Antonín Dvořák, le compositeur qui a « changé le destin de la musique américaine »
Il y a 119 ans, le 1er mai 1904, disparaissait le compositeur tchèque Antonín Dvořák, dont un grand tournant dans sa vie et dans sa musique est un séjour de trois ans aux Etats-Unis. C’est justement à cette période américaine et à l’empreinte que ce séjour a laissée sur la musique américaine que s’est intéressé, dans un livre, Alain Chotil-Fani, créateur du blog musical Musica Bohemica consacré à la musique tchèque.

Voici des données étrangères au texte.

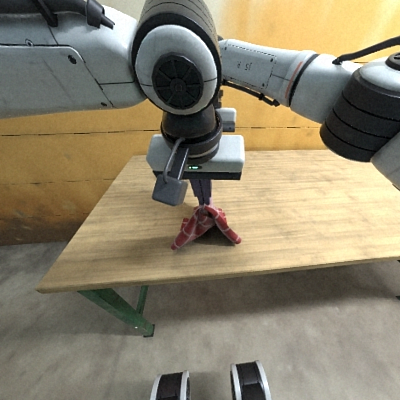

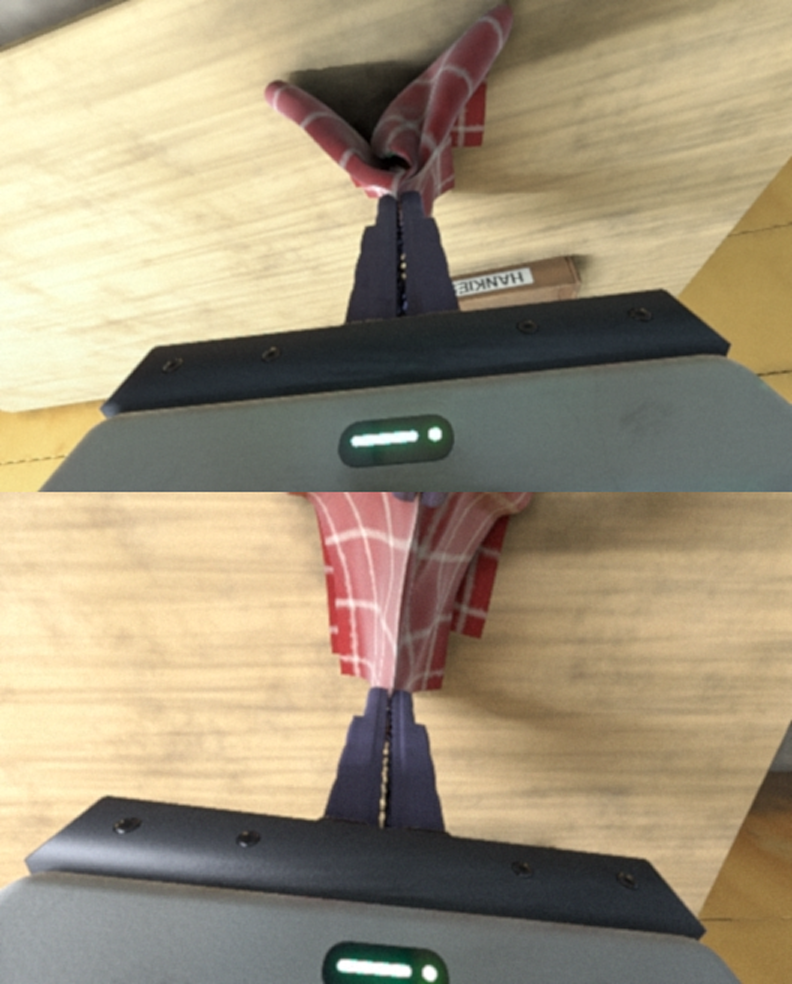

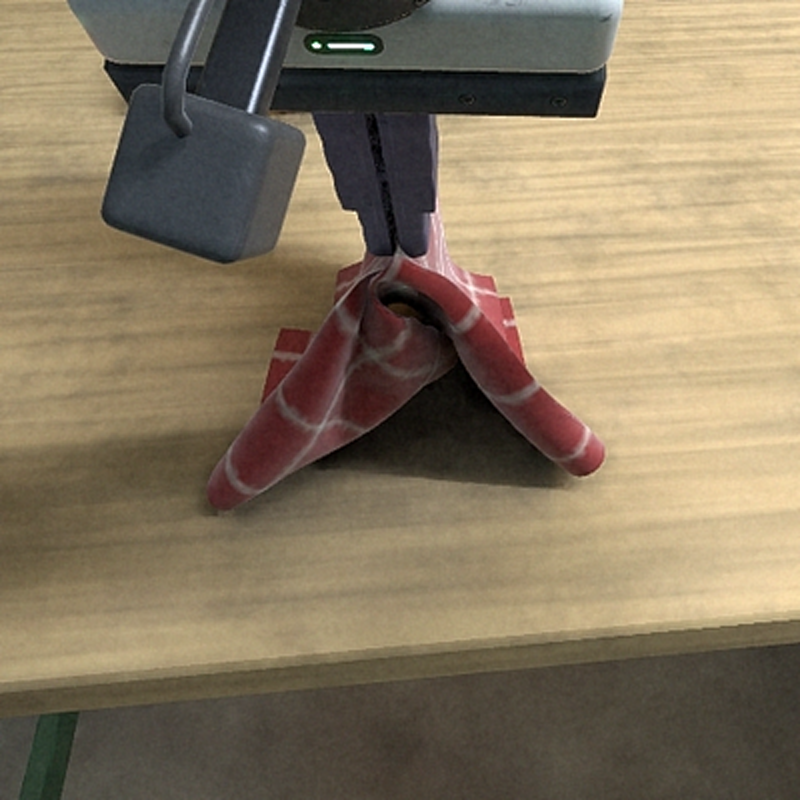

« La genèse remonte au milieu des années 1990, donc ce n’est pas tout récent. J’ai rencontré à l’époque Eric Baude qui était un autre passionné de musique tchèque. Moi-même je suis fasciné par Antonín Dvořák depuis mon adolescence. J’ai réuni un certain nombre d’expertise sur ce compositeur. Eric Baude jouait à l’époque avec l’ensemble Philidor, un ensemble de musique de chambre avec des instruments à vent. Ils jouaient des compositeurs tchèques du temps de Mozart notamment. Et donc on avait exactement le même répertoire de prédilection. Nous avons décidé de créer un site consacré à notre passion. »
Un site très complet en effet. Et aujourd’hui, vous venez de publier, il y a quelques mois chez L’Harmattan, Dvořák et le Nouveau Monde, Comment un Européen changea le destin de la musique américaine. Vous parliez de cette passion venue pendant l’adolescence. Qu’est-ce qui vous a conduit à Dvořák ?
« C’est le fait de découvrir une musique qui m’a parlé tout de suite et qui ne s’épuisait pas quand je l’écoutais. Je m’efforçais donc d’écouter tout ce qui passait à la radio. Même si ça passait à l’aube, je me levais et j’enregistrais sur des cassettes audio pour l’écouter plus tard. Je me suis construit une bibliothèque de plusieurs centaines de cassettes audio consacrées aux émissions musicales. Les disques étaient très chers, je ne suis pas d’une famille riche, et il y avait peu de concerts dans la petite ville de province où je vivais. C’est donc à travers la radio que j’ai construit mon expertise. Un autre phénomène qui m’a poussé à m’intéresser à Dvořák, c’est que je m’apercevais qu’en langue française, j’étais souvent déçu par les commentaires que je pouvais lire à son sujet. J’y retrouvais souvent les mêmes choses, parfois de manière un peu différente selon les traductions, et souvent des choses qui m’interpelaient. Avec le temps, en lisant de la littérature étrangère, traduite du tchèque par exemple, ce n’était pas les mêmes choses. Je voyais un décalage entre ce que j’écoutais et pouvais constater et lire. »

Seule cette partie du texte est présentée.